Al ristorante “Da Mark” si mangia male e si paga molto, anche se il cibo è tutto gratis. Il servizio è approssimativo e le cucine sono senza regole. La merce è sprovvista di documentazione attestante l’origine o almeno così dicono i NAS, che però non vengono fatti entrare.
“Da Mark” ti tocca ingurgitare anche quello che non ti piace e se un giorno per caso hai ordinato cosce di pollo, allora nel tuo menu vedrai sempre cosce di pollo. O di tacchino. O di rana. O di attricetta. E a casa tua, mentre sei in salotto a guardarti l’Europa League (e non sono cosce quelle che inseguono il pallone? Hai visto che ti piacciono come ti avevano detto “Da Mark”?) cominciano a suonarti al campanello produttori di calze a rete, fabbricanti di protesi, rappresentanti di Silk-epil, Testimoni di Cosce, obiettori di coscienza (ve l’ho detto, “Da Mark” il servizio è approssimativo).

Ma allora perché andiamo tutti a mangiare “Da Mark?” Ma perché in fondo al piatto di cibi ultra processati, schivando i capelli finiti dentro alla minestra, troviamo il bocconcino succulento della relazione, un guizzo di calore, un ricordo d’infanzia in salsa agrodolce, un profumo di connessione a tempi e luoghi lontani, una briciola di espressione, la panna montata dell’apprezzamento sulla fragolina dell’amicizia.

E diventa dura non andare a cena “Da Mark” perché altrimenti ti tocca mangiare da solo.  

Però recentemente si è aggiunto un fatto nuovo, che ci obbliga ad uscire di metafora.
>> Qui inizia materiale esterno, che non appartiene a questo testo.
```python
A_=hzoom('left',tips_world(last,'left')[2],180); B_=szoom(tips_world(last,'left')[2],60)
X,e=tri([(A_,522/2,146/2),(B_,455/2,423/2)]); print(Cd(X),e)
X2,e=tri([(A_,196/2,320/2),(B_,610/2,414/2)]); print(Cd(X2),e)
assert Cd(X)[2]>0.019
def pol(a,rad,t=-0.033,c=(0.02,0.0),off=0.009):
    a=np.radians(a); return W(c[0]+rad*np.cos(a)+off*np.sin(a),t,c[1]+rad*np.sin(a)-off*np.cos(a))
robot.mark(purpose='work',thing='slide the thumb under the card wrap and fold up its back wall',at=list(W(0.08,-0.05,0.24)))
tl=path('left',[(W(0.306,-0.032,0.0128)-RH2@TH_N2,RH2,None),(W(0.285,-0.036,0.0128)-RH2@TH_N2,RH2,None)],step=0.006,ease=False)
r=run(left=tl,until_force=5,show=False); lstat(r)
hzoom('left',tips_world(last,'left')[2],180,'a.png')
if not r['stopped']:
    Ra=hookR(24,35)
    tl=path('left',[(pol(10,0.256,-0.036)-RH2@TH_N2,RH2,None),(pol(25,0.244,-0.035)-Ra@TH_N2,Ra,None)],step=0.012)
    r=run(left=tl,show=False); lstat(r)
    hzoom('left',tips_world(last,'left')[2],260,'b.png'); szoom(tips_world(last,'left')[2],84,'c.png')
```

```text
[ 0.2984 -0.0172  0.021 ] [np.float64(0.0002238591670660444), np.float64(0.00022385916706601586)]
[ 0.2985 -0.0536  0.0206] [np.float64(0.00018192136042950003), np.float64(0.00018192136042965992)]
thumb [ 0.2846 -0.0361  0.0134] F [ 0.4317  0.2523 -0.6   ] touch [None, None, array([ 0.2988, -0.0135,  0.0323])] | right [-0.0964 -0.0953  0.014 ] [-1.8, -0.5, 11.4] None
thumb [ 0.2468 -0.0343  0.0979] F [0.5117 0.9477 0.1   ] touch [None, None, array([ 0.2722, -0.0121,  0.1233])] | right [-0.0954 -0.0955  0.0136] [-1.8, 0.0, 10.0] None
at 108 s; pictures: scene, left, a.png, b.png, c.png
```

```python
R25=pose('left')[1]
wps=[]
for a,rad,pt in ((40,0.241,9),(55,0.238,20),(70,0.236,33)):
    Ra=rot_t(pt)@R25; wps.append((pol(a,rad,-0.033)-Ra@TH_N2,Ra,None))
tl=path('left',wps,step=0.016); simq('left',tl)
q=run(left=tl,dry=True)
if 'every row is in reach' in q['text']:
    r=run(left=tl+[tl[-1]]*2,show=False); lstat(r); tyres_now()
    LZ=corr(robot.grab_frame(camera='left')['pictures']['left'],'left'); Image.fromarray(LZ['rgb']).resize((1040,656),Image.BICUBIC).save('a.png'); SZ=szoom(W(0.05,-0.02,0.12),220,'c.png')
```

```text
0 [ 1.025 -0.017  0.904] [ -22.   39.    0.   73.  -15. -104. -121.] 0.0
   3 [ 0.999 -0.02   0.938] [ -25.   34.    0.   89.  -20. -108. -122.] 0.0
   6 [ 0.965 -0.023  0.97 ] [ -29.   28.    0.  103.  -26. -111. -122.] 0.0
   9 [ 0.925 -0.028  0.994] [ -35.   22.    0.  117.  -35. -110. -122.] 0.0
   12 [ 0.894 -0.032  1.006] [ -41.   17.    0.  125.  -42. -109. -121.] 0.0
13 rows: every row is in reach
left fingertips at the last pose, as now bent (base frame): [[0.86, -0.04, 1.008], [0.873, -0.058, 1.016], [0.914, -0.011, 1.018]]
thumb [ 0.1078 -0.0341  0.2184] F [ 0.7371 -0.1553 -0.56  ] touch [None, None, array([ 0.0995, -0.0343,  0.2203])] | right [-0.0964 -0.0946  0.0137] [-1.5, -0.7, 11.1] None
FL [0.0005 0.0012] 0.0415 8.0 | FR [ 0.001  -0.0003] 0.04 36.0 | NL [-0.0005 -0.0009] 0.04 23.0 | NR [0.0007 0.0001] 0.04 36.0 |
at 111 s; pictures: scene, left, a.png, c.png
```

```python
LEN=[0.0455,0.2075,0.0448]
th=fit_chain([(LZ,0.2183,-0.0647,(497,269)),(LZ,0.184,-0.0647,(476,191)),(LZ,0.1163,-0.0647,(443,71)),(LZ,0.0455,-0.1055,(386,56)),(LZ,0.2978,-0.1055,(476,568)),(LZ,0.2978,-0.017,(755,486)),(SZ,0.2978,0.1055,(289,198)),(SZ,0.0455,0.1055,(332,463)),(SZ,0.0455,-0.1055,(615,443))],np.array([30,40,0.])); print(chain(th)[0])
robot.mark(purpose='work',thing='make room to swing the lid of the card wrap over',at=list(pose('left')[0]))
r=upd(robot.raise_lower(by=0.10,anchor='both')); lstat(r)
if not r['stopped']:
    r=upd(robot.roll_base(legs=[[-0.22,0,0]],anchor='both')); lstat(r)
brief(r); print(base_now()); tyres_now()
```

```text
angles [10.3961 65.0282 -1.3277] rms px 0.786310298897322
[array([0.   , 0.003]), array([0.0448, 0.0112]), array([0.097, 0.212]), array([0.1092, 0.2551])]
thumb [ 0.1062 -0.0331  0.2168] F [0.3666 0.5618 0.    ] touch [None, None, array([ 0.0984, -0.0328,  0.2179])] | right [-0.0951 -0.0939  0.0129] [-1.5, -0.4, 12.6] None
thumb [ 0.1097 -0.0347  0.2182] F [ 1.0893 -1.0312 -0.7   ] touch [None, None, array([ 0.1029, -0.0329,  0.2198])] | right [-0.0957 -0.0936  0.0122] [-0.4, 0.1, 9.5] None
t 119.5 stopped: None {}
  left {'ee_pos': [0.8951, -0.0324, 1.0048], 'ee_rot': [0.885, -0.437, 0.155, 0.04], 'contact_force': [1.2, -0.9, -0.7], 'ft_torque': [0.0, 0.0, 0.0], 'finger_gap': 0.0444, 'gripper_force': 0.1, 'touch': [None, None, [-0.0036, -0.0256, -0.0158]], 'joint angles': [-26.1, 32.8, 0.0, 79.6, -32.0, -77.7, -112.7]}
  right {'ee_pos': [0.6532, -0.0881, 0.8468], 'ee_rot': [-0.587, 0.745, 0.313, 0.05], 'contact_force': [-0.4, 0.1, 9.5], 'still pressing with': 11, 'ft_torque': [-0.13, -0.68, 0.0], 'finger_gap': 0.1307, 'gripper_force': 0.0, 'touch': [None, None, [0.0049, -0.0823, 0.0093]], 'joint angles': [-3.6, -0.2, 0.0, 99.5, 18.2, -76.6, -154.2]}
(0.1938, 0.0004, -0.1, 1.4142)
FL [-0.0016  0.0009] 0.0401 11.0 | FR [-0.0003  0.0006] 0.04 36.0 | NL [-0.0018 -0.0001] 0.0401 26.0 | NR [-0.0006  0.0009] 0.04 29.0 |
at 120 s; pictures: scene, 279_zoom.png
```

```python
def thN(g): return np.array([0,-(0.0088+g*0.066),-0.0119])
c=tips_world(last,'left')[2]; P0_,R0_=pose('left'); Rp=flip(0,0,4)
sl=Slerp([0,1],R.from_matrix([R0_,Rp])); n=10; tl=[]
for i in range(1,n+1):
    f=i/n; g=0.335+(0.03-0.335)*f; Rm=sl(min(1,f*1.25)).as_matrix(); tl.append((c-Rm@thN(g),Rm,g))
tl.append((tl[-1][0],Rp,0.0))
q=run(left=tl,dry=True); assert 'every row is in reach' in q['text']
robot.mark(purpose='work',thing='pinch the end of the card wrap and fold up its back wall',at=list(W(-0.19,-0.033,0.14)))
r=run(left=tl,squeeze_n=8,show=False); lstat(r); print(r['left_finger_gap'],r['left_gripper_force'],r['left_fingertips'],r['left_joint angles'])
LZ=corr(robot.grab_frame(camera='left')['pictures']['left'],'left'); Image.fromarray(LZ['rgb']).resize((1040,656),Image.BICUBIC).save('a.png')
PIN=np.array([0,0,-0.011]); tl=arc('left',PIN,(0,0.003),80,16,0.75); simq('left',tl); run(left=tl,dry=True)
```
Perché Mark, che è ovviamente lo Zuckerberg plenipotenziario di Meta, si è fatto ritrarre in fotografia insieme a tutti i principali boss dell’informatica e dei social network accanto al nuovo presidente degli Stati Uniti d’America, dichiarando un allineamento totale alle sue direttive. E allora le ragioni per lasciare Meta diventano anche legate alla coscienza personale e a una domanda cruciale: esiste la possibilità di non contribuire alla direzione che il mondo sta prendendo, con pochi tecnocrati seduti su Everest di denaro che si mettono al servizio del potere più sconcertante e in cambio regalano a miliardi di persone la socialità come dicono loro? (algoritmo che seleziona quello che DOBBIAMO vedere, pubblicità, trucchetti per farti restare connesso quanto più a lungo, notifiche a getto continuo, licenza di uccidere la Verità contrabbandata per Libertà, spazzatura di tutti i tipi, profilazione delle nostre opinioni al servizio del pazzoide di turno al governo…)

La risposta potrebbe essere affermativa. Esistono piattaforme social senza padroni e algoritmi che vi dicono cosa vedere e cosa leggere e funzionano anche molto meglio dei social che siamo abituati a conoscere. Ma forse si può portare su percorsi più estremi la scelta della disobbedienza, dell’intralcio e della libertà dai programmi codificati: fottere l’algoritmo e vedersi al bar, per strada, nei locali, in viaggio, tra le pagine di un libro, su Operaincerta mensile, in spiaggia, in salotto davanti a un camino, in veranda con i gerani, in birreria, allo zoo di Berlino, a una qualche mostra, in una sala da tè, a raccogliere asparagi, in un labirinto di Donnafugata o di Creta. Insomma mentre la vita si fa e non la si subisce!